The twentieth century saw a significant shift in the way we learn about space. Until then, we studied other celestial bodies through telescopes. We have sent exploratory spacecraft to the orbits of all the planets, including Pluto, over the last half-century. These efforts have transformed our understanding of how the solar system formed, what it is made of, and which of these worlds could support life.
While traversing the Martian landscape, NASA’s Mars rovers strive for ground-breaking scientific discoveries. At the same time, the rovers’ crews do everything they can to protect them and the billions of dollars behind the mission. This balance of risk and reward drives the decisions about where the rovers go, the routes they take to get there, and the science they discover.
Researchers at the School of Computer Science’s Robotics Institute (RI) have developed a new method for balancing the risks and scientific value of sending planetary rovers into dangerous situations.
David Wettergreen, a research professor in the RI, and Alberto Candela, who earned his Ph.D. in robotics and is now a data scientist at NASA’s Jet Propulsion Laboratory, will present their work, “An Approach to Science and Risk-Aware Planetary Rover Exploration,” at the IEEE and RSJ International Conference on Intelligent Robots and Systems later this month in Kyoto, Japan. The paper is also published in IEEE Robotics and Automation Letters.
Our goal is not to eliminate scientists, not to eliminate the person from the inquiry. Really, the point is to enable a robotic system to be more productive for scientists. Our goal is to collect more and better data for scientists to use in their investigations.
David Wettergreen
“We looked at how to balance the risk associated with going to challenging places against the value of what you might discover there,” said Wettergreen, who has worked on autonomous planetary exploration for decades at Carnegie Mellon University. “This is the next step in autonomous navigation and to producing more and better data to aid scientists.”
For their approach, Wettergreen and Candela combined a model used to estimate science value with a model that estimates risk. Science value is estimated using the robot’s confidence in its interpretation of the mineral composition of rocks. If the robot believes it has identified rocks correctly without needing additional measurements, it may choose to explore somewhere new. If the robot’s confidence is low, however, it may decide to continue to study the current area and improve its mineralogical model. Zoë, a rover that for decades has tested technologies for autonomy, used a previous version of this model during experiments in 2019 in the Nevada desert.

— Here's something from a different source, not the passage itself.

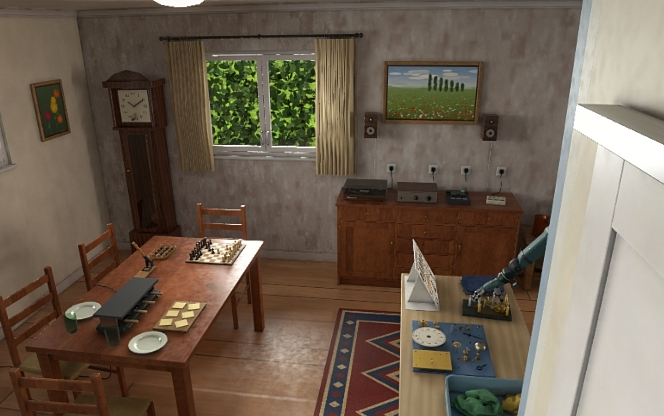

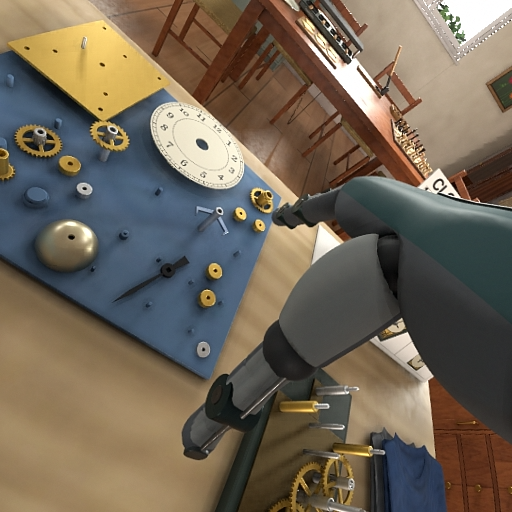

The researchers determined risk through a model that uses the topography of the terrain and the terrain’s makeup material types to estimate how difficult it will be for the rover to reach a specific location. A steep hill with loose sand could doom a rover’s mission—a real concern on Mars. In 2004, NASA landed twin rovers, Spirit and Opportunity, on Mars. Spirit’s mission ended in 2009 when it became stuck in a sand dune and its wheels slipped when it tried to move. Opportunity carried on and worked until 2018.
Wettergreen and Candela put their framework to the test with actual Mars surface data. The team used this data to send a simulated rover scurrying around Mars, charting different paths based on varying risk, and then evaluated the science gained from these missions.
“The rover performed admirably on its own,” Candela said of the simulated Mars missions. “Even in high-risk simulations, there were still plenty of areas for the rover to explore, and we discovered some interesting things.”
This study builds on decades of RI research into autonomous planetary exploration. Papers dating back to the 1980s propose and demonstrate methods for rovers to move autonomously across the surfaces of other planets, and technology developed as a result of this research has been used on recent Mars rovers.
CMU researchers proposed Ambler, a self-sufficient, six-legged robot that could prioritize its goals and chart its own path on places like Mars. In the early 1990s, the team tested the six-meter-tall robot. More rovers followed, including Ratler, Nomad, and Hyperion—a rover designed to travel with the sun to charge its batteries.
Candela and Wettergreen hope to test their recent work on Zoë during an upcoming trip to the Utah desert. The pair also see their research making valuable contributions to future lunar exploration. Their approach could be used by scientists as a tool to investigate potential routes in advance and balance the risk of those routes with the science that could be gained. The approach could also assist a generation of autonomous rovers sent to the surface of planets to conduct science experiments without the need for continuous human involvement. The rover could assess the risk and reward before charting its own course.
“Our goal is not to eliminate scientists, not to eliminate the person from the inquiry,” Wettergreen said. “Really, the point is to enable a robotic system to be more productive for scientists. Our goal is to collect more and better data for scientists to use in their investigations.”